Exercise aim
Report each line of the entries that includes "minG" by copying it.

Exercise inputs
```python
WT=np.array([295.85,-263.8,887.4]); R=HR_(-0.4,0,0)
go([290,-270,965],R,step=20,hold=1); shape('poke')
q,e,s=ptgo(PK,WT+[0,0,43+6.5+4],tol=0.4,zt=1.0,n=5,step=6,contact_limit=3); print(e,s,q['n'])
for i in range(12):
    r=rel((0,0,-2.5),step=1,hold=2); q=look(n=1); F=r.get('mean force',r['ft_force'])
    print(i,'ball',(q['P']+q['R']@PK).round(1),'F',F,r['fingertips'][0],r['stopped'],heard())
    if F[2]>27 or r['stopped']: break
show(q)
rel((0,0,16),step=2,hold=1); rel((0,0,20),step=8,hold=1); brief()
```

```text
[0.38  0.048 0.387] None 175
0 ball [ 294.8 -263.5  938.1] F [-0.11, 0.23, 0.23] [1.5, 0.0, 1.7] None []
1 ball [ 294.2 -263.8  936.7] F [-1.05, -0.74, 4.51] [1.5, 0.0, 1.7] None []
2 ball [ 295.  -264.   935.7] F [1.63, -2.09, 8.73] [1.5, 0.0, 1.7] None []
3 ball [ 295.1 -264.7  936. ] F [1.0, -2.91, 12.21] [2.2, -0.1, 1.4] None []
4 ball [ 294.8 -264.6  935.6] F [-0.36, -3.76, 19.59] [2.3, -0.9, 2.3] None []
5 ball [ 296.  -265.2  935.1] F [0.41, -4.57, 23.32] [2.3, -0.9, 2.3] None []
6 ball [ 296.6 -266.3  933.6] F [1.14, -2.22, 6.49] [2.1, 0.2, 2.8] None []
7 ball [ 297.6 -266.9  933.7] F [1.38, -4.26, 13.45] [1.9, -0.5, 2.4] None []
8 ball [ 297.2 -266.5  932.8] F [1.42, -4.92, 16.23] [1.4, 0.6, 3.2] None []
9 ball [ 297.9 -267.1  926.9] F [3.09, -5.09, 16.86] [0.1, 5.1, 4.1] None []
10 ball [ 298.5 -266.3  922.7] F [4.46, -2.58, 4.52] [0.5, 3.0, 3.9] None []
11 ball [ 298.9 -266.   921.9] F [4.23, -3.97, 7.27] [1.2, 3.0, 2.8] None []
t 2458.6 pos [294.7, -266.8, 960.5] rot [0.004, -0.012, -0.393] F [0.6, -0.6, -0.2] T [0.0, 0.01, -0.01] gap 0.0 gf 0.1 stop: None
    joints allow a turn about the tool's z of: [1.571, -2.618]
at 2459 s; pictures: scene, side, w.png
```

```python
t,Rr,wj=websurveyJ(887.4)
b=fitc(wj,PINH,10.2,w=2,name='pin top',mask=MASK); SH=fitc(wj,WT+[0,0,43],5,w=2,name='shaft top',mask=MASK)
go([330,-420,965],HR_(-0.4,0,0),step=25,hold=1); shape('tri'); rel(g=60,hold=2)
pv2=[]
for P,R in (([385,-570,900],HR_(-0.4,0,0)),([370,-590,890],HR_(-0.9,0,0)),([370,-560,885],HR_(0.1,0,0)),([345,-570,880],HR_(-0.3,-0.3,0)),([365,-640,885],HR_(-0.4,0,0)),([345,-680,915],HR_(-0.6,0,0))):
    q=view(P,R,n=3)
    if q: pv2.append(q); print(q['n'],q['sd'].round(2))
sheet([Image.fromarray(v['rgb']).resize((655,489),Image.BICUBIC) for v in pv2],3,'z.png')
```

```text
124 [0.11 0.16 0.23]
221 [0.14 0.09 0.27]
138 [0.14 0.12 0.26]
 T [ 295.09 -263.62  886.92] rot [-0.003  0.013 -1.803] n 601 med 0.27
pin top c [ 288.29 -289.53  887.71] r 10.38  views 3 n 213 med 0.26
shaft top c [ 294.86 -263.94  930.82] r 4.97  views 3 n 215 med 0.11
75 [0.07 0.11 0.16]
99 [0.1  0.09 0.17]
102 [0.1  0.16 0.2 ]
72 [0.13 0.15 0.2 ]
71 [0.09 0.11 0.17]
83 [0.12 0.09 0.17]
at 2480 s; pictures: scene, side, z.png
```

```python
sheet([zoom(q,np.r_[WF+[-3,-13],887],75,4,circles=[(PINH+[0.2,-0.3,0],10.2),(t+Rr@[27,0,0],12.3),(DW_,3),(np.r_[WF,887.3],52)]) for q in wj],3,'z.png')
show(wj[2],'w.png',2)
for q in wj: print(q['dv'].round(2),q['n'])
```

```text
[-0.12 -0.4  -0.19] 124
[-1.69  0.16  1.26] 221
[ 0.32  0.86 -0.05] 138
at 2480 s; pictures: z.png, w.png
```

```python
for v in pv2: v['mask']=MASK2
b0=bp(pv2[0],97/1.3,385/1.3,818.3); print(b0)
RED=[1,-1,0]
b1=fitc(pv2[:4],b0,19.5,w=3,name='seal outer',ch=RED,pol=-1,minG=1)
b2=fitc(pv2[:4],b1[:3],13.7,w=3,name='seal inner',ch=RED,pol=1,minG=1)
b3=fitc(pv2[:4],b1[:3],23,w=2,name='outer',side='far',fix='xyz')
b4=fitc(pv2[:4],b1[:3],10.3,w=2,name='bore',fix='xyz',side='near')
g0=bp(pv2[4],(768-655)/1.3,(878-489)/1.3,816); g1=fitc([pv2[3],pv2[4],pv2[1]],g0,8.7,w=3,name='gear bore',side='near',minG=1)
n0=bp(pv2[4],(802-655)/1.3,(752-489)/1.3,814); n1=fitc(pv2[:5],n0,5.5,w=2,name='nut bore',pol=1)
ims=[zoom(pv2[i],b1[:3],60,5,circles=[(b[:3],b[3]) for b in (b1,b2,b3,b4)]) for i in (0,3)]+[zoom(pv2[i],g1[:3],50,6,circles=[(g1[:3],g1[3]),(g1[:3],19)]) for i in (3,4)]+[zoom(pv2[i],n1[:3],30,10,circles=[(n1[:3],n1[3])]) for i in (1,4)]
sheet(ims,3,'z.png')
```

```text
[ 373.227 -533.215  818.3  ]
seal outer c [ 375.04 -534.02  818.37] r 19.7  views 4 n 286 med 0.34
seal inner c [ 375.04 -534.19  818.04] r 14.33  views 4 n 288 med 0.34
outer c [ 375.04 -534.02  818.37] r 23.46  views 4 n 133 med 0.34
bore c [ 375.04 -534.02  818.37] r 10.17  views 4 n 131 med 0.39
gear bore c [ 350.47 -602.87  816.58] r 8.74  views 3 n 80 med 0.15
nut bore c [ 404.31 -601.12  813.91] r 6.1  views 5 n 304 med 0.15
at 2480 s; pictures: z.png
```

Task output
b1=fitc(pv2[:4],b0,19.5,w=3,name='seal outer',ch=RED,pol=-1,minG=1)
b2=fitc(pv2[:4],b1[:3],13.7,w=3,name='seal inner',ch=RED,pol=1,minG=1)
g0=bp(pv2[4],(768-655)/1.3,(878-489)/1.3,816); g1=fitc([pv2[3],pv2[4],pv2[1]],g0,8.7,w=3,name='gear bore',side='near',minG=1)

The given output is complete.